Aujourd’hui je vous parle d’un manga très estival ! Je connaissais déjà l’autrice pour sa série Mushishi, l’une de mes bande-dessinées préférées que j’ai déjà évoqué ci et là mais dont il faudra que je vous parle un jour plus en détail. Pour présenter ma relation avec son oeuvre sans trop en dire, disons que je l’ai lue pendant des périodes assez stressantes de ma vie (sisi la prépa) et que chaque tome me laissait aussi relaxée qu’après une séance de méditation.

En attendant Mushishi, voici Underwater, une lecture toute douce en deux volumes, parfaite pour ce chaud mois de juillet.

Mais de quoi ça parle ?

En juillet, en pleine canicule, la jeune Chinami s’évanouit en plein entraînement d’athlétisme. Elle se réveille au bord d’une rivière abondante, dans un village paisible et déserté de tout habitant exceptés un petit garçon et un vieil homme. Elle découvrira peu à peu le secret de ce lieu.

underwater_blog_extrait.png

Mon avis

Underwater est une jolie histoire douce et contemplative, offrant de beaux paysages mis en valeurs par une édition très soignée en grand format. L’omniprésence de l’eau est bien rendue, tantôt douce et enveloppante, tantôt dangereuse, la plupart du temps très belle et crédible, ce qui n’est pourtant pas évident à rendre en dessin, particulièrement en noir et blanc ! C’est d’ailleurs l’un des points forts du manga de parvenir à faire vraiment ressentir les éléments, que ce soit la chaleur étouffante (il faut dire que je l’ai lu avec 35 degrés à l’ombre, ça aide à se mettre en situation) ou la pluie des jours d’été et l’odeur bien caractéristique qui l’accompagne.

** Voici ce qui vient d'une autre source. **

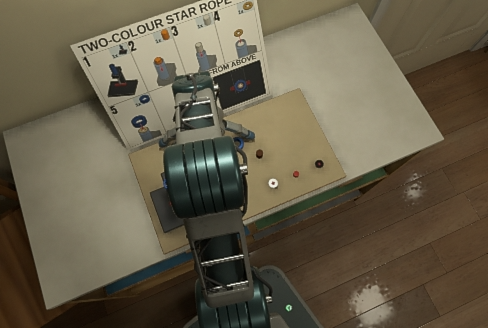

Comparativement, le dessin des personnages est bien moins réussi puisqu’ils ont la fâcheuse tendance à se ressembler, et donc à se mélanger. Ici, la ressemblance peut être due à l’appartenance à la même famille de plusieurs des protagonistes mais ça peut être un peu agaçant par moments. Heureusement, l’autrice montre son talent dans la transmission de leurs émotions, et les visages des personnages sont très expressifs. Ils sont plutôt attachants dans l’ensemble, mais paraissent parfois un peu prétexte à l’histoire, se laissant bien plus porter par les événements qu’ils ne les provoquent. Le manga étant très court, ceci explique probablement cela, mais on termine l’histoire sans ressentir de manque à l’idée de les quitter.

En dehors de tout cela, l’histoire est touchante, basculant parfois dans le fantastique sans que ce soit le fond du propos : on est ici face à une oeuvre sur la famille et les drames pouvant la façonner, sans mélo mais avec beaucoup de mélancolie. On suit trois générations de femmes ayant chacune une manière de vivre très différente, et les nombreux flash-back permettent en sous-texte de distinguer l’histoire des campagnes japonaises et l’exode rural. Le ton est aérien, vaporeux, nostalgique tout en restant résolument tourné vers l’avenir. Les allers-retours dans le temps laissent ensommeillés, comme un rêve, et on oscille toujours sur deux plans : la pluie et la sécheresse, le rêve et la réalité, le passé et le présent, la campagne et la ville.

underwater_manga.png

C’est finalement une lecture parfaite pour accompagner l’été et sa chaleur, douce, légère sans être superficielle, teintée de fantastique pour parler de la famille et des campagnes. Sans être un chef-d’oeuvre, je ne peux que vous conseiller cette courte lecture onirique et poétique. Je ne pense pas en garder un souvenir impérissable, mais je suis heureuse de l’avoir découverte, particulièrement en cette période de l’année.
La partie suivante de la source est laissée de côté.